The amount of the VOC emission depends on many factors. The most important one is the wood species being dried. Other factors are the drying temperature and the residence time of the wood chips in the hot zone of the dryer. Wood chips from trees such as poplar and aspen do not contain much organics and therefore do not generate much VOC emissions. However, trees such as southern and yellow pine have a large amount of organics that generate a lot of VOC emissions, both in a condensed form of aerosol and non-condensable gaseous forms. Typically, drying southern pine can produce 5 to 10 times VOC/ton of products as compared to drying poplar.
New EPA national standards for Hazardous Air pollution from composite board plants (40 CFR parts 63 and 429) require strict reduction of VOC emissions. Additionally each board plant is required to follow a rigorous permitting procedure know as Title V to establish the use of the Best Available Control Technology (BACT) for the control of its emissions. Such strict standards often require reduction of the particulate emissions to levels below 0.01 grains/ft3 and 90% reduction of VOC emissions.
Electrified filter bed (EFB) technology developed by EFB, Inc. has been used for collection of particulates such as fly ash from wood fired boilers, etc. In an EFB unit, pollutant particles in a dirty flue gas stream enter the EFB unit and are given an electrostatic charge by means of a corona ionizer type device and are then deposited onto the surface of pea size gravel in a filter bed. An electrode in the filter bed polarizes the filter media and hence provides caps of positive and negative charges. The electrical force between the charged pollutant particles and the polarized filter media results in an effective attraction and capture of the pollutant particles on the filter media. The cleaned gas then exits the filter.
For further details of EFB technology, see, for example, U.S. Pat. No. 4,144,359 granted Mar. 13, 1979; U.S. Pat. No. 4,308,036 granted Dec. 29, 1981; U.S. Pat. No. 4,374,652 granted Feb. 22, 1983; U.S. Pat. No. 4,505,723 granted Mar. 19, 1985; and U.S. Pat. No. 4,542,000 granted Sep. 17, 1985, all assigned to EFB, Inc.
Since 1987, EFB units of this type have been installed for the removal of particulates from wood chip dryers. These installations have been in plants that use wood species such as aspen and poplar, normally in the northern states and Canada. As discussed earlier, the organic emission from drying such wood species is minimal. Although the EFB reduces particulate emissions in these plants, VOC emission is not effectively reduced by the EFB, and further abatement devices like a RTO type system are required.
EFB technology has not been used successfully with dryers for wood species such as southern and yellow pine, mostly located in the southern states. In such applications, a problem has been discovered, namely, that once the EFB collects some of the condensable hydrocarbons as well as the dry dust particles, the liquid hydrocarbons act as an adhesive and quickly make the filter media (gravel) become sticky and stop flowing normally. This problem intensifies as more and more southern pine, for example, is processed.

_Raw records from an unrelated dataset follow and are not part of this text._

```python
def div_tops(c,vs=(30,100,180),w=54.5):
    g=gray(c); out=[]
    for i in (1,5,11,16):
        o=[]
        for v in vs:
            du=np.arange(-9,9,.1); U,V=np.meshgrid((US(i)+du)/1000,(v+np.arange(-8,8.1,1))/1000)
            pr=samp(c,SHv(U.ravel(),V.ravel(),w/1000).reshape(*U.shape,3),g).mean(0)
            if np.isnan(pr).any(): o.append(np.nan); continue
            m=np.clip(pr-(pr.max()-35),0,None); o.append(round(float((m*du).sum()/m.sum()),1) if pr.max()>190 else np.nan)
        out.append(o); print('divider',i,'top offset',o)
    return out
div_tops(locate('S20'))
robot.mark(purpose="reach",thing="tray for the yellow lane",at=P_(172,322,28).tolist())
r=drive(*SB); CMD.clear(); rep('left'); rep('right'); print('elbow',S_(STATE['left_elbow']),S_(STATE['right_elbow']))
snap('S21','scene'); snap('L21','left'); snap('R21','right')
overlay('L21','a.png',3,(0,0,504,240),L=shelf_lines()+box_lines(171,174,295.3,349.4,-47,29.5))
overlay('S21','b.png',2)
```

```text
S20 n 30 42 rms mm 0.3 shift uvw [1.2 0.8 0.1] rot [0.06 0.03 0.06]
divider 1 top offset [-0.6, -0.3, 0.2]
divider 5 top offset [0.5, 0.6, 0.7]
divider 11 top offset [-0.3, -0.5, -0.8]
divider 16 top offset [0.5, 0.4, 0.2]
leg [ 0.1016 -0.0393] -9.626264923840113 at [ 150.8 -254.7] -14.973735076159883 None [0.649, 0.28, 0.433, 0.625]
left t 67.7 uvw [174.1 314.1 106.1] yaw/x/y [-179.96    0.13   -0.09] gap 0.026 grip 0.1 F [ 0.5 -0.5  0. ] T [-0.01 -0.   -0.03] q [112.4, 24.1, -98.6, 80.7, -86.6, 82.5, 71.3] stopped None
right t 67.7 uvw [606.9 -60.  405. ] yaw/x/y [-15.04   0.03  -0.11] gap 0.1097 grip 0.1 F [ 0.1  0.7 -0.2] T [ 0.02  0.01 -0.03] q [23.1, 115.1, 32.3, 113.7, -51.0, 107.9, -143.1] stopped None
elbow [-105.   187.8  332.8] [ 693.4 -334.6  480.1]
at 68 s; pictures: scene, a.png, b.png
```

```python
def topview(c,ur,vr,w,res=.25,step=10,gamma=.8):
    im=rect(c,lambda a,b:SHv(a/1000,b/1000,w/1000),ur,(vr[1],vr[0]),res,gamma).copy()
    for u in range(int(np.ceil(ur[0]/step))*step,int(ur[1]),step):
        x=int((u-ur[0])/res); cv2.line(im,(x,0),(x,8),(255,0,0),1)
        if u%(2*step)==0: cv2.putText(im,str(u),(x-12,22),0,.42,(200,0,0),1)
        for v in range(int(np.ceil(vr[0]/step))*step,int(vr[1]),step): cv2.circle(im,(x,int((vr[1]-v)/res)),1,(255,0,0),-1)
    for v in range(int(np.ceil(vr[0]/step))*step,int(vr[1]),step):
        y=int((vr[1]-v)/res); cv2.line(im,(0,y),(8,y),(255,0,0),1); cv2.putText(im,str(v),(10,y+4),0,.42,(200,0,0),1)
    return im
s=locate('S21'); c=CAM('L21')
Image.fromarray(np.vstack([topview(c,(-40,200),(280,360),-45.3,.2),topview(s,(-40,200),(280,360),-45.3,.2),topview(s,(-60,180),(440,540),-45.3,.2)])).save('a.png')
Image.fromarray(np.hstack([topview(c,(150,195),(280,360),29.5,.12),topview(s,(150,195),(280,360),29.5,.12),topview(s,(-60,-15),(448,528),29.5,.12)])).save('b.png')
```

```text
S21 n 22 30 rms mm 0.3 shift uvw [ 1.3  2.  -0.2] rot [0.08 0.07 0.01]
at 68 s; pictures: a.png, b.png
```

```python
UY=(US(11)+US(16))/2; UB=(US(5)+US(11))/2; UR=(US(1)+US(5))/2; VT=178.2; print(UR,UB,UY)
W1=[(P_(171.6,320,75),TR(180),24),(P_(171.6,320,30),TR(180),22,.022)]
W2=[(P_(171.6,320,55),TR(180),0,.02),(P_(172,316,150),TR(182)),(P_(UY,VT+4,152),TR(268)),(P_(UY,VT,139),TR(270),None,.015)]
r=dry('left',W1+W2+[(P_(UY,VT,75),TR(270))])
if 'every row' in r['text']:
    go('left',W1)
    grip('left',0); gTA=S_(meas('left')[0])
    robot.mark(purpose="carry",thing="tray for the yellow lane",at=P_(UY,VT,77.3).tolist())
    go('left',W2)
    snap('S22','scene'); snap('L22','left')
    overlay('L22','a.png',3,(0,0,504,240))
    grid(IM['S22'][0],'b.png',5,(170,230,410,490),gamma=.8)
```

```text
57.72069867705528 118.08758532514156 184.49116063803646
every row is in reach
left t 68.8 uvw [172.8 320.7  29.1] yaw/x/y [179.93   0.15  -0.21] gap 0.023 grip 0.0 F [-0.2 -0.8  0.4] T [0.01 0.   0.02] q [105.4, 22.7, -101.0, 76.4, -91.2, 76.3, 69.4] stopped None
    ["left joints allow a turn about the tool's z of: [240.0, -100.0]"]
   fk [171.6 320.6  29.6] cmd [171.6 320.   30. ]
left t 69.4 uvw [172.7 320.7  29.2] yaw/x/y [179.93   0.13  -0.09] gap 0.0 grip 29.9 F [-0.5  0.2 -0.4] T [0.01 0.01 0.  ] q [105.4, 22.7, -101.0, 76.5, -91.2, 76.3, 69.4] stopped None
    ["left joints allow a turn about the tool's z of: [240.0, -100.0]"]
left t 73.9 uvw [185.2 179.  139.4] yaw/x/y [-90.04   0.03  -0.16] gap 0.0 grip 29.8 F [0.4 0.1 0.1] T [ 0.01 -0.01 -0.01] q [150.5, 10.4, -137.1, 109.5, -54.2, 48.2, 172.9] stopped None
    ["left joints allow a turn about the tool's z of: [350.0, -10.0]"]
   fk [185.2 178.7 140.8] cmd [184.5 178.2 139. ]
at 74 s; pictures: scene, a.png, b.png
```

Normally, the gas temperature at the exhaust of the wood chip dryer is in the range of 200° F. to 250° F. Lower gas temperatures result in further condensation of organic pollutants into liquid aerosols and increase coating of the filter media. These aerosols form a sticky coating on the gravel of the EFB and rapidly prevent the gravel from flowing freely through the EFB filter. This leads to plugging of the EFB and rapid rise in the pressure drop across the EFB filter. The EFB must then be placed off line. During late 1980's, EFB, Inc. installed a few units for this type of application, but the units did not work, and eventually they were removed and other abatement systems, such as wet electrostatic precipitators, were installed.
During the mid 1990's in the US, total removal of VOC and formaldehyde became a requirement by the EPA for the board plants, as well as removal of particulates. EPA considered the process of incineration as the most viable means to control VOC, and forced most plants to install such equipment. In the incineration process, the destruction of gaseous pollutants or VOC is achieved by heating the gas stream to a temperature of between 1200° F. to 1800° F., where the VOC spontaneously oxidizes into carbon dioxide and water. RTO (Regenerative Thermal Oxidizer) and RCO (Regenerative Catalytic Oxidizer) are two technologies that utilize the incineration principle to destroy the VOC emissions and have been widely viewed as processes of choice for these applications.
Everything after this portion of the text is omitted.